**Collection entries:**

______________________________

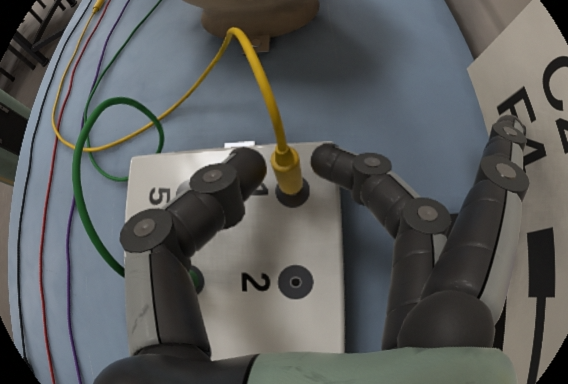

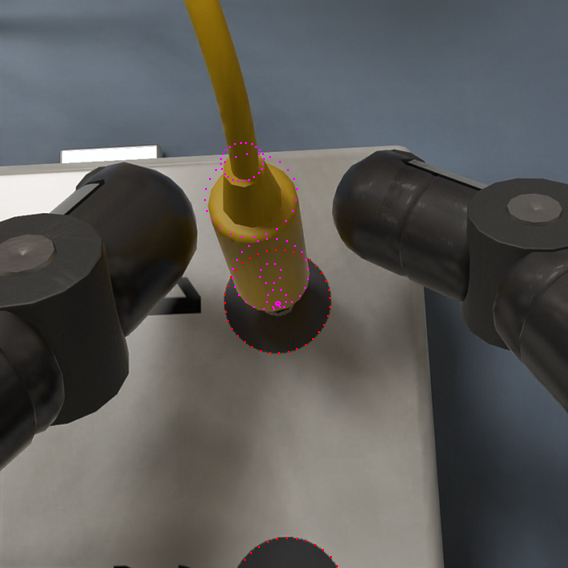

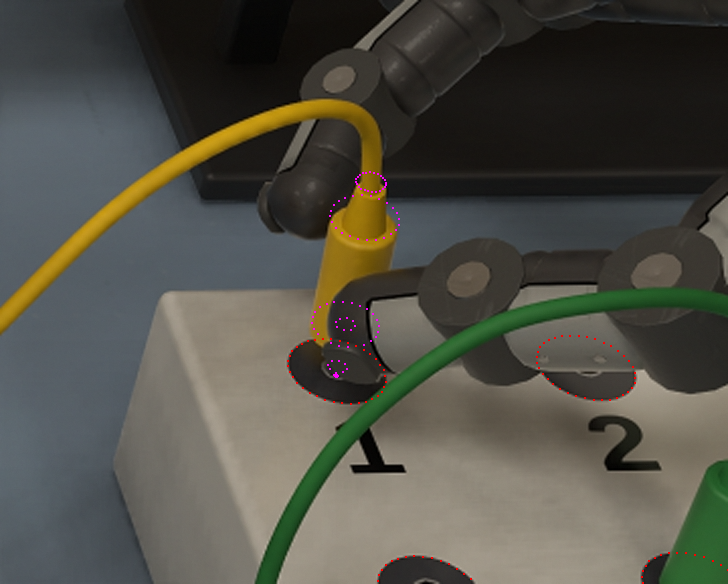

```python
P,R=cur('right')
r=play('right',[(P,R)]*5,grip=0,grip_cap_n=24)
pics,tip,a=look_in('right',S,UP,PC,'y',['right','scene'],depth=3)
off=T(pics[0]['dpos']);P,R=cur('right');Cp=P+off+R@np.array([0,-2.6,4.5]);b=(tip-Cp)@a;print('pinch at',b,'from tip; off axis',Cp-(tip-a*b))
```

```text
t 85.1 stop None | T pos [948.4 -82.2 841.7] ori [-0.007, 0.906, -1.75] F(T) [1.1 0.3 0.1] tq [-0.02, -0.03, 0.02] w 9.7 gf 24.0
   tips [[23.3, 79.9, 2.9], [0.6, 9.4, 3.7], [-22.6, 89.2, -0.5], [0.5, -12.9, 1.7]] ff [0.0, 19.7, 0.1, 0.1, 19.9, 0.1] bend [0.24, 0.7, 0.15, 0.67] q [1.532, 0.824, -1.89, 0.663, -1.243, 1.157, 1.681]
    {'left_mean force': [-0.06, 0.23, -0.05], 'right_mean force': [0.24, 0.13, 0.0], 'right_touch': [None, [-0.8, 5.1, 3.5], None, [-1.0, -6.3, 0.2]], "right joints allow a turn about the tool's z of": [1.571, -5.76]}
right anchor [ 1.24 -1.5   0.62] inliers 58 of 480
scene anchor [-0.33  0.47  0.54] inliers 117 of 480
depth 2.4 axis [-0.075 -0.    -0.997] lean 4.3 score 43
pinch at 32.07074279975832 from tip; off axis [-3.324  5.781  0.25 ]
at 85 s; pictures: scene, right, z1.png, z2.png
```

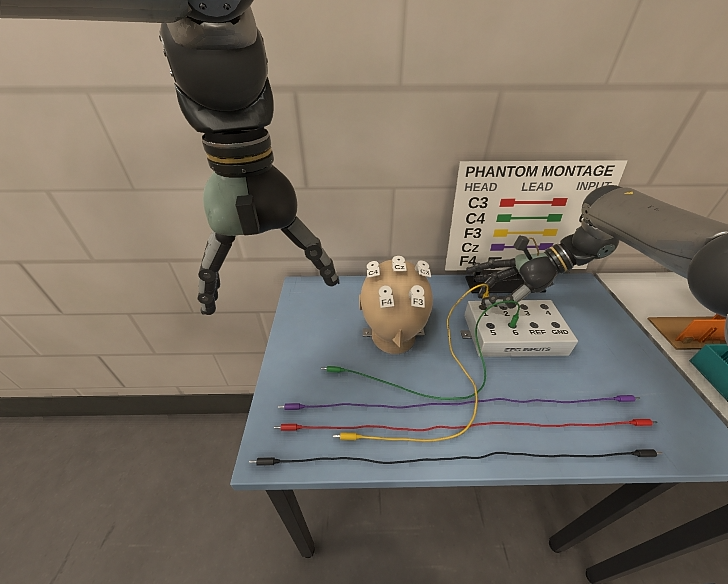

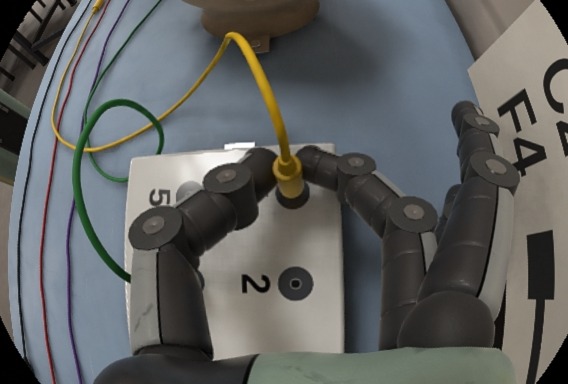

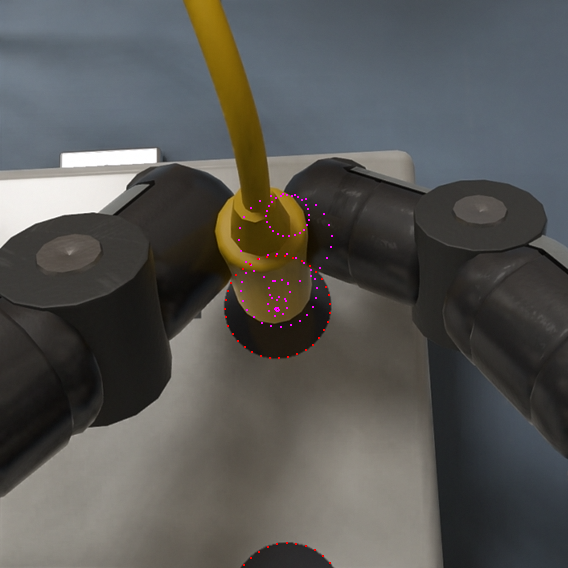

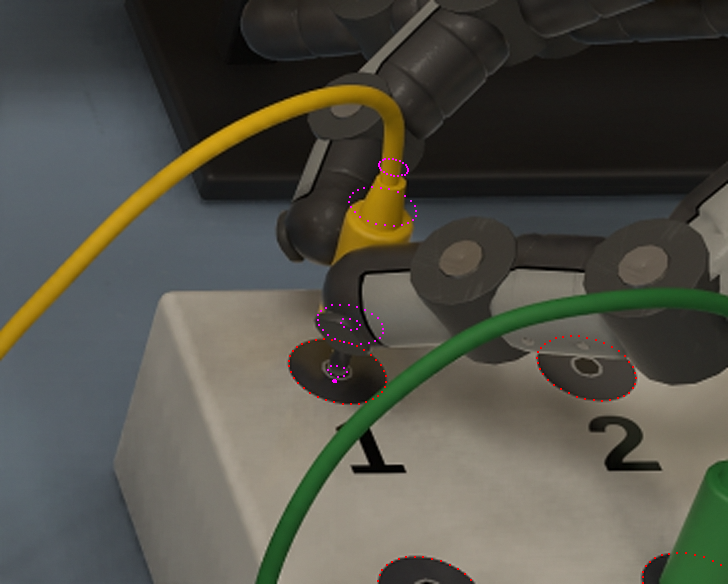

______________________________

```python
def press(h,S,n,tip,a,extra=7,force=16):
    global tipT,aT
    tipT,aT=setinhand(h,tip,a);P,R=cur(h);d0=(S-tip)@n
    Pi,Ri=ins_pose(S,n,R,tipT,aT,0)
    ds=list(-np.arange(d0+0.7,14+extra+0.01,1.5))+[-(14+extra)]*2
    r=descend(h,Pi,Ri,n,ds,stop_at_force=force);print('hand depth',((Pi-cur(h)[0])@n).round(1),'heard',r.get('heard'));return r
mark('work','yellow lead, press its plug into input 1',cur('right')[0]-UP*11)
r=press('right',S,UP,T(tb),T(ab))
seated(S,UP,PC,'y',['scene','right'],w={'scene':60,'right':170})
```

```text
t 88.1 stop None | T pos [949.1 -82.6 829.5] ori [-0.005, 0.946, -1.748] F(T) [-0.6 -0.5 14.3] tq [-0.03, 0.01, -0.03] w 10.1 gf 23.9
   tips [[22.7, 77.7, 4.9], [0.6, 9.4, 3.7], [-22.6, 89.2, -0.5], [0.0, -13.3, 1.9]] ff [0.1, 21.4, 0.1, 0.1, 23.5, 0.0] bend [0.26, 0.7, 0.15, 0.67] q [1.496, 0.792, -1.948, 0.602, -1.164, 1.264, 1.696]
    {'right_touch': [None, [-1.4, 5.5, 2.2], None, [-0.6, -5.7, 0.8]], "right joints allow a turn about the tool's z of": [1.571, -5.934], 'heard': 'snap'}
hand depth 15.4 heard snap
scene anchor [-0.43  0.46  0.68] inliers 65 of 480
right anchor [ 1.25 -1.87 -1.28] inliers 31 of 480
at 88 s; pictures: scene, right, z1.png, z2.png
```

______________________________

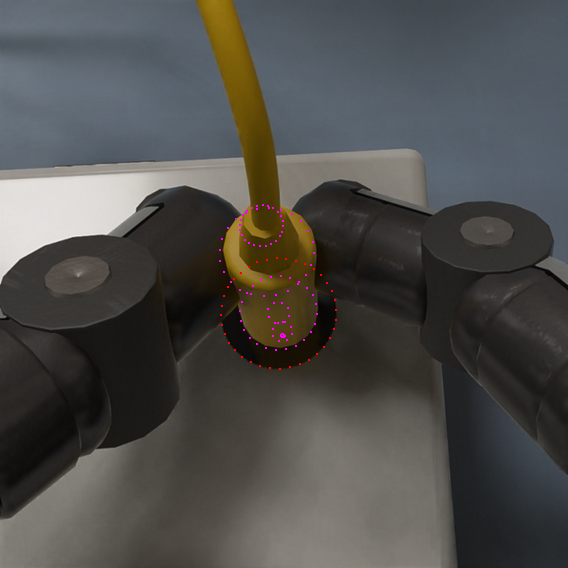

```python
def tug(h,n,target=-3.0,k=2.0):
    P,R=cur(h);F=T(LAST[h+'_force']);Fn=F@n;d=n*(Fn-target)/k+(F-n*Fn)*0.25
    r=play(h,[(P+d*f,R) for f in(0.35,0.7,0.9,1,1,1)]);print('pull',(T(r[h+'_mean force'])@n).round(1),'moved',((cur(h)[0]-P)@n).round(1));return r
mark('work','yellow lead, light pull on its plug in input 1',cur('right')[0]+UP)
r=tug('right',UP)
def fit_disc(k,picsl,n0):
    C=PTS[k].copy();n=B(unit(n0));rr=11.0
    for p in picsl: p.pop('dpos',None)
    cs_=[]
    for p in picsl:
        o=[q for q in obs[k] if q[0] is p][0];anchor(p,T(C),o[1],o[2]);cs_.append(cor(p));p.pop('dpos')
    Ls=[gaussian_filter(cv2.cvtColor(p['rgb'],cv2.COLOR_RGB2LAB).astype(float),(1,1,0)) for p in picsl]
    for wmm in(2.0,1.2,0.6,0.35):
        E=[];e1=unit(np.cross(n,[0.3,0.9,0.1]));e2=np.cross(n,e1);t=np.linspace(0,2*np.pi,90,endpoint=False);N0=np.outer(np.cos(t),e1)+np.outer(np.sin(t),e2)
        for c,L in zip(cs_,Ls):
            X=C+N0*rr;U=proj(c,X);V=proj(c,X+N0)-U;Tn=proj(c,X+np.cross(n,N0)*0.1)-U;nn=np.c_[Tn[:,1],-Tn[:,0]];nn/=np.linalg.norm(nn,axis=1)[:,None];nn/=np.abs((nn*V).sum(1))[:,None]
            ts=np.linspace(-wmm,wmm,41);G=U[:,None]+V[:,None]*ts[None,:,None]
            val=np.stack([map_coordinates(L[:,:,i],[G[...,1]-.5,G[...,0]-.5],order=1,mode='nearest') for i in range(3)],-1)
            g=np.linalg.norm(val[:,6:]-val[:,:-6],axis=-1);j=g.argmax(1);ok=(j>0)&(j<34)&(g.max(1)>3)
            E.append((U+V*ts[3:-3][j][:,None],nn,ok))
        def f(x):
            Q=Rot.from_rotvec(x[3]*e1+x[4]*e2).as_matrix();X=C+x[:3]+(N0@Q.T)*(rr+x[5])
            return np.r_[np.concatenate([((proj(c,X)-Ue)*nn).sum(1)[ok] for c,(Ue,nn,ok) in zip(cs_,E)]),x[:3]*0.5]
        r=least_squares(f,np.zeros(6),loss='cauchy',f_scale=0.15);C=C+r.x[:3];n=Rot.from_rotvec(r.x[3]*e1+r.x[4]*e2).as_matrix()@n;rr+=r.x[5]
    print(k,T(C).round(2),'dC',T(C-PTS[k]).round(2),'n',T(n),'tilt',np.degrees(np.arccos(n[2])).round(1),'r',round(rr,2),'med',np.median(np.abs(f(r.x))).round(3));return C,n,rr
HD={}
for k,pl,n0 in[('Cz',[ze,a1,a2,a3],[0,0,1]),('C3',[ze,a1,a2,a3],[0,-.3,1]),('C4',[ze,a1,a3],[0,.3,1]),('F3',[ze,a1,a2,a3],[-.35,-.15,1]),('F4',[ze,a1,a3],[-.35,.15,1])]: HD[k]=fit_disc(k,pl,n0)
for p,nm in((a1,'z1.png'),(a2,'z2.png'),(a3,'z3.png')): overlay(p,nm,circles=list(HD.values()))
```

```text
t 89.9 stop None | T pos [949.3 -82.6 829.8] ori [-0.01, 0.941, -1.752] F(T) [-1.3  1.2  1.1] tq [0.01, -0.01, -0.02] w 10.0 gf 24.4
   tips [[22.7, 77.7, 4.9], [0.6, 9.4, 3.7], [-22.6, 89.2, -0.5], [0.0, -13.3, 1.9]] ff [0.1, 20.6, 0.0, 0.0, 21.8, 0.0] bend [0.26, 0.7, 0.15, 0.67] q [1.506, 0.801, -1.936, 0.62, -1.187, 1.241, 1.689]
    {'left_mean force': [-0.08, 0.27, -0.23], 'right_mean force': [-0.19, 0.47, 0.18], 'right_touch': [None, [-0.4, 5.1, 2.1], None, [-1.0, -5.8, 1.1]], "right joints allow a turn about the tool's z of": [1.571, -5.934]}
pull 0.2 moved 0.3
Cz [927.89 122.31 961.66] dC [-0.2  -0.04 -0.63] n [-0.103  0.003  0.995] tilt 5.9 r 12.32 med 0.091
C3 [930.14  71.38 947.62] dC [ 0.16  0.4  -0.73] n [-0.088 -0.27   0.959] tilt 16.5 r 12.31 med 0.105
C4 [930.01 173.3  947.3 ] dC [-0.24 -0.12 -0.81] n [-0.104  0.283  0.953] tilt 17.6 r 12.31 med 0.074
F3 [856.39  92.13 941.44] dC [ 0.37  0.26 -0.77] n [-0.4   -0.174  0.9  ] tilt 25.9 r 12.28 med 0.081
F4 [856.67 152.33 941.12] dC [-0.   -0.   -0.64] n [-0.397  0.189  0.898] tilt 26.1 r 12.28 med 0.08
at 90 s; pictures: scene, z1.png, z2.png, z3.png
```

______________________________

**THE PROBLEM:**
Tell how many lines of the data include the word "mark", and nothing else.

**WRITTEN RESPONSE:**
2